Опять наступило молчание. Хассан, видимо, предполагал, что мы все одинаково переживаем его сообщение, в то время как мы все воспринимали его по-разному.
Внезапно он стал более доверительным, думая, что находится среди друзей (ведь спасла же ему больница жизнь!) и что все присутствующие также друзья и между собой. Он понизил голос до шепота:
– Я тебе скажи. Ваша лагерь есть люди, ходи тугай, туда-сюда.
Я притворился удивленным и возмущенным. Грек так и впился глазами в Хассана.

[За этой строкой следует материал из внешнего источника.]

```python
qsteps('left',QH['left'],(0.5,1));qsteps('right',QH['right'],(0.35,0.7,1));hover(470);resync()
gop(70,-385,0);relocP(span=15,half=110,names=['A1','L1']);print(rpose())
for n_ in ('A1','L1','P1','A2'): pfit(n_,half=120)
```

– Как твоя знай? – чуть-чуть сурово спросил я. – Как твоя можно говори?
– Наша охотники види. Наша джигиты все види. Кажды день тугая люди ходи трава, – он почти лег на ковер, – потом назад.
Он наклонился ко мне. Снаружи послышалось цоканье копыт. Кто-то спешивался.
– Ваша есть один человек, ходи туда-сюда, плохой человек, молодой, большой. – Он встал, показал рукой над головой, поднял глаза и оцепенел, будто увидел привидение.
В дверях стоял Борис, самоуверенный, развязный. Не про него ли собирался сказать Хассан и поэтому так перепугался?
– А вот и я, то, что у Блока называется нечаянная радость, – пропел Борис. – Я, собственно, в поисках вас, Глеб. Нехорошо бегать от друзей. Тем более что у меня к вам дело. Я верхом за вами. А! Кого я вижу? – деланно удивился он. – Юлия Викторовна и… – Он чуть прищурил глаза.